Bazawules Film beschränkt sich nicht auf die komplexen und oft düsteren politischen und intimen Umstände von Celie und ihrem erweiterten Familien- und Freundeskreis im ländlichen Süden des frühen 20. Jahrhunderts. Hinter der wimmelnden Geschichte steckt noch viel mehr – unter anderem das erschreckende Ergebnis von Sofias Widerstand gegen die Beleidigungen einheimischer weißer Granden; Shugs Entfremdung von ihrem Vater, dem Pfarrer der Gemeinde (David Alan Grier), weil er die Kirchenmusik zugunsten des Blues aufgegeben hatte; Harpos außereheliche Beziehungen; Celies Überlegungen zu Gewalt, um Herrn zu entkommen; die Macht eines Fluches, die Enthüllung lange unterdrückter Familiengeheimnisse und die wiederhergestellte Verbindung zwischen schwarzen Amerikanern und dem modernen Afrika. Das Drehbuch von Marcus Gardley entfaltet die Geschichte unter Berücksichtigung ihrer thematischen und metaphorischen Dimensionen – die umgebenden Bedrohungen durch Lynchmorde und den Einsatz brutaler Inhaftierung als rassistische Herrschaft in der Jim-Crow-Ära; die mystische und quasi-metaphysische Beziehung zur Natur, die Teil des Landlebens ist; die starke kollektive Erinnerung an die Versklavung, die von Generation zu Generation weitergegeben wird; die Verbindung der amerikanischen weißen Vorherrschaft mit der europäischen Kolonialpolitik und die Deformation bürgerlicher Institutionen, um sie aufrechtzuerhalten.

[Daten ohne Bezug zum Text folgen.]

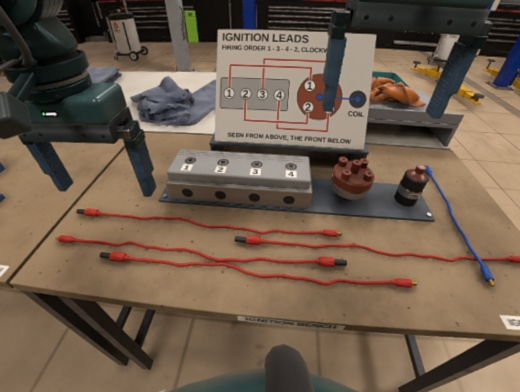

Mit den raffinierten Ausschmückungen seiner scharfsinnigen Regie bringt Bazawule Vorfälle und ihre Auswirkungen deutlich zur Geltung; Er zeigt eine Eleganz und einen Überschwang, die lange Schatten haben, und umrahmt raue Sachlichkeiten und intime Gesten mit inbrünstigem Einfühlungsvermögen und lyrischer Anmut. Szenen der Fantasie und Fantasie – wie wenn sich Misters Haus mit mehreren Celies füllt und wenn sie sich einen Film mit Shug (mit einer rein schwarzen Besetzung, Teil des aufkeimenden schwarzen Kinos der Ära) ansieht und sie sich auf der Leinwand vorstellt – spielen sich ab Innere Monologe in Aktion. Was die Musiknummern angeht, geht Bazawule weit über die Konventionen der jüngsten Hollywood-Normen hinaus und verleiht ihnen den Stil, der zu ihrer Energie passt. Er ist ein langjähriger Musiker (tritt als Blitz the Ambassador auf) und seine Verfilmung der Produktionsnummern (choreografiert von Fatima Robinson) verwandelt sie in eine Art visuelle Musik, reich an rhythmischer Vielfalt, kontrapunktischer Bewegung und sogar so etwas wie Phrasierung – besonders in Mehrere Gesangs- und Tanzspektakel mit langen und anmutigen Einstellungen, bei denen die Komplexität nicht in bloß zur Schau gestellter Virtuosität (wie in Spielbergs „West Side Story“), sondern in dynamisch-lyrischer Geometrie mit scharfen Linien und geschwungenen Kurven liegt.